Apenas comenzar, debo advertir de que no se trata aquí de cuestionar la honradez profesional de nadie, sino de sumarme a quienes han sacado a la luz crítica las incoherencias, una vez más, de un modelo de CGPJ no querido por el legislador constituyente, tampoco por la Constitución donde se plasma la voluntad de aquel poder legislativo, ni por los ciudadanos demócratas que asisten atónitos al espectáculo de cómo los partidos políticos se han repartido las veinte vocalías de la institución, más el presidente que, al propio tiempo, lo es del Tribunal Supremo. No sería justo, por tanto, satanizar a nadie ni de convertir al vocal elegido por el dedo del político en la encarnación de la perversión del sistema. Limpieza y suciedad se distribuyen, como las virtudes y los vicios, con criterios bastantes más complejos.

Ahora bien, sin claudicar de la sinceridad y con la dosis justa de autocrítica por haber pertenecido al CGPJ en el periodo 1990-1996, creo que ningún empacho debe producir decir que el método de diez para mí, siete para ti y tres para aquéllos, no es la mejor manera de sacar a un órgano constitucional del atolladero del desprestigio en el que hace años el CGPJ lleva metido por el empeño de los políticos de que sus miembros sean los fulanos, menganos o zutanos de turno en la seguridad de que responderán a la confianza depositada en ellos.

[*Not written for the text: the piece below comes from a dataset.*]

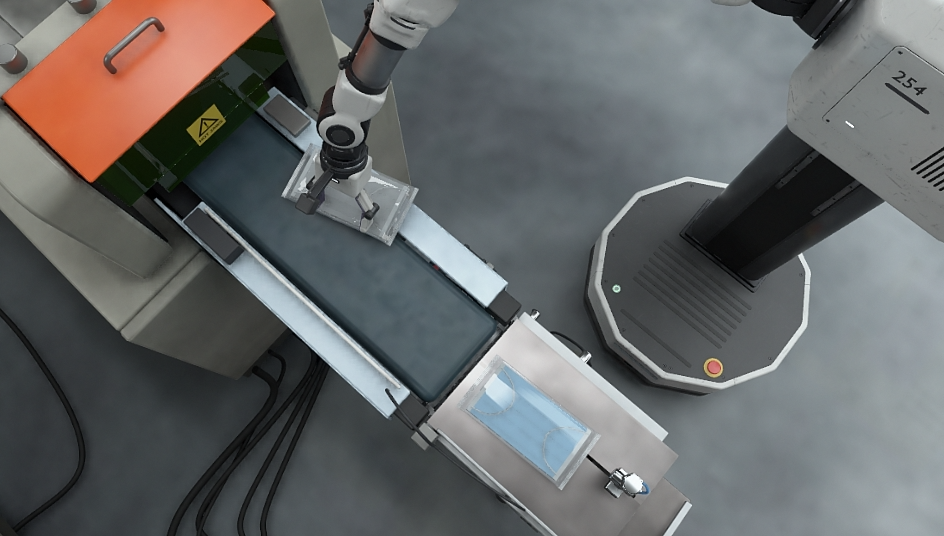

Ante el pacto sin escrúpulos para adjudicarse el CGPJ y de este modo controlar el Poder Judicial, hay que dar la razón a Rosa Díez cuando en el Congreso de los Diputados calificaba el proceso de elección de «paripé, farsa, escándalo y atraco», lo cual se parece mucho a lo que el gran León Felipe, el poeta maldito, payaso de múltiples bofetadas y fervoroso defensor de la justicia, decía con su garganta rota y en estribillo de matraca de que la justicia mezclada con política era «una pantomima, un truco de pista, un número de circo». Y es que si con la justicia se buscan rentabilidades políticas, entonces sobran los tribunales y basta la intriga.

Sin llegar a tan rotundas censuras, para mí lo que ha pasado en esta séptima edición del órgano de gobierno de los jueces y magistrados españoles es la secuela irreversible de la expresión «Estado de partidos» -sobre todo si se la compara con el concepto de «Estado de Derecho»-, que Manuel García Pelayo, presidente del Tribunal Constitucional, acuñó a raíz de la sentencia 108/1986, de 29 de julio, al hablar del grave peligro de que la designación parlamentaria de todos sus vocales, incluso los doce que, según el artículo 122.3 de la Constitución, han de ser «Jueces y Magistrados de todas las categorías judiciales», fuesen designados en razón del peso de los grupos parlamentarios, lo que respondería a la «lógica del Estado de partidos», pero no a la configuración deseada para el CGPJ como garante de la independencia judicial.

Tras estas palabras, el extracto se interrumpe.